The riots are a good sign. It means people are upset at a system that was already failing. It’s been long overdue for America’s racist institutions to revolutionize. That was a good step.
Now is the time for every American to recognize his or her own power. It’s one person, one vote. As terrible as his presidency has been, every American should be voting Trump out of office in November. That won’t happen. We won’t get everyone, but we can still win.
Also, we need to participate more in local elections. That is where a lot of the legislative and judicial battles are won. That’s where we can win the fight against police brutality and racist institutions as a whole.

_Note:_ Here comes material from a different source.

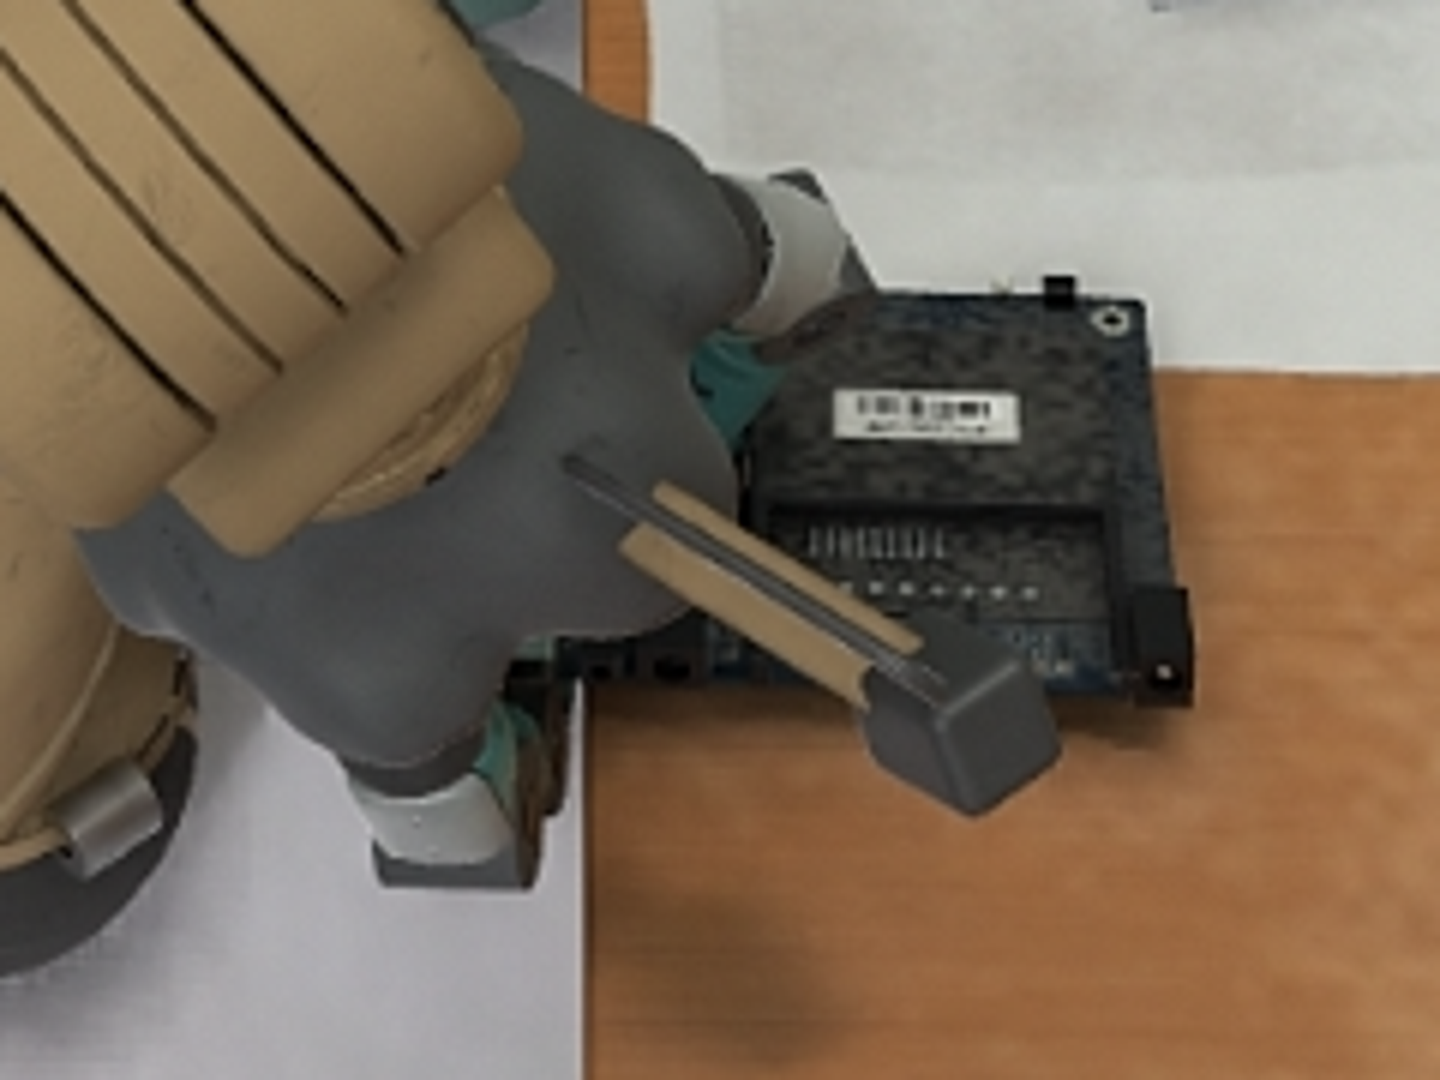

As Blacks, we need to take our culture back. A lot of our music, movies and TV are stereotypical, offensive and harmful, especially mainstream rap music. That is not entirely our doing. A lot of times, the powers that be force entertainers to make a certain type of film, show or music out of their own racist agenda, which cannot be separate from the larger mechanism as a whole. But, we’ve got our own movie studios and record labels now. Artists have more freedom. We just need to recognize it and stop supporting trashy entertainment.
We need to improve education. Schools in the inner city are a travesty. We can fix that. Either we can give them more state funding or we can rezone schooling districts to distribute wealth more fairly or come up with a more even way to distribute money to schools than through property taxes. And curriculums have to change. We can no longer teach Black students their history starts as slaves. Don’t leave out the part where we were kings and queens in Africa. Again, a lot of this depends on voting. We need to support candidates with these platforms. A lot of independent charter schools are popping up. Let’s keep that up.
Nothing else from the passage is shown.